Since my grandmother passed away, my reality has been reshaped, showing me those we lose are never lost. I used to believe that death was finite, and once someone was declared dead, that was it; nothing more after that.
Yet, I've experienced a moment telling me there is more life after death.
On a brief phone call with my aunt Binki she had asked if I had come into contact with my grandma after her funeral. It took me a couple of seconds to answer because it felt like she had read my mind. I was also hesitant to tell her because I know what I experienced is rare.
Here's what happened:
A few Sundays ago when I was sitting in a pew at church, I swore I smelled my grandmother pass by me while I was waiting for the sermon to start. Rather than being in shock and dismissing the moment as impossible, it brought me a sense of relief.
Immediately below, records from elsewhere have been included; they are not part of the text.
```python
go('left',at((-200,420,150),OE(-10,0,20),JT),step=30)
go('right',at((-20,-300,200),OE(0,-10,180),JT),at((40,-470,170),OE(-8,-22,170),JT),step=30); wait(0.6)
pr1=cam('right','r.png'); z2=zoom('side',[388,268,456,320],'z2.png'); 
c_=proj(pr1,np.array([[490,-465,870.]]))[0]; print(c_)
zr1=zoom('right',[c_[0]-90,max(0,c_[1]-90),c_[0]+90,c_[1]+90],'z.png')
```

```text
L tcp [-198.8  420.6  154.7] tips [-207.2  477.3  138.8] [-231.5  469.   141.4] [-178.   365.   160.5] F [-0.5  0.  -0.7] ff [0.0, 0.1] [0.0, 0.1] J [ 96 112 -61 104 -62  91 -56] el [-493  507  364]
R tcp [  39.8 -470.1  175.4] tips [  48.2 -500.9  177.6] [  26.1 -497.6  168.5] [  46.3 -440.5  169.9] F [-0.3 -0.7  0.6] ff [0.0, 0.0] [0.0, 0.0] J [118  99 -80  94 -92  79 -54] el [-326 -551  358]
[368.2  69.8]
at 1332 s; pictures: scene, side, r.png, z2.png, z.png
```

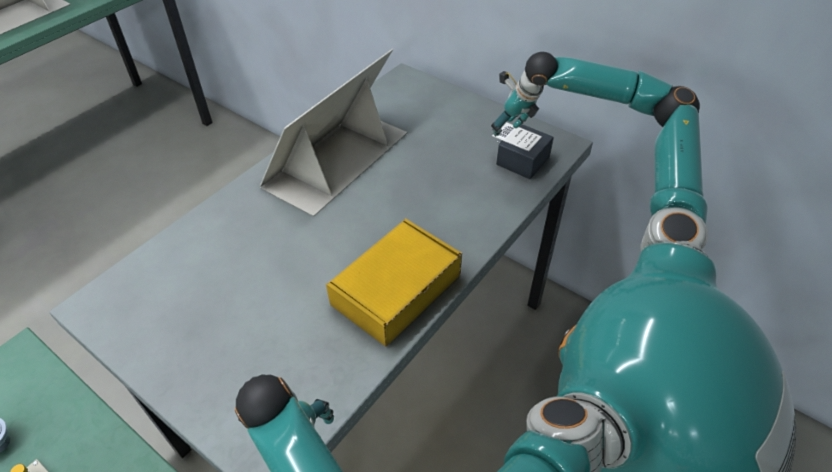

For the past couple of days, I had been stressing out about the possibility of my memories with my grandmother fading away as I get older. This fear comes from the memories of my grandfather fading away as the years have gone by.
So when I smelled my grandmother at church, I knew that she wasn't going anywhere and would always be with me.
It makes sense to me that my grandmother would be with me at that exact moment because she was the whole reason I was at the University United Methodist Church.
As she grew sicker, my grandma would constantly ask me to the point of nagging if I had been to church. I would tell her apart from when I went with her as a child, I had not been. Being who my grandmother was (a child of God), she would respond with a slight shake of her head in disapproval which always made me chuckle.
There was another instance when I was younger when I felt my grandpa tuck my hair behind my ear even though it had been years since his passing. Like my grandmother, he died of cancer and it's still one of the most devastating memories in my life.
Being a person who used to avoid church and religion until recently, I can see how easily it could be to dismiss these small moments in my life as nothing more than my imagination playing tricks on me.
Nevertheless, because of how much my grandparents and my aunt Bobby's deaths have effected me, I've learned not to overlook the small things and reconsider a lot of things as possible rather than not.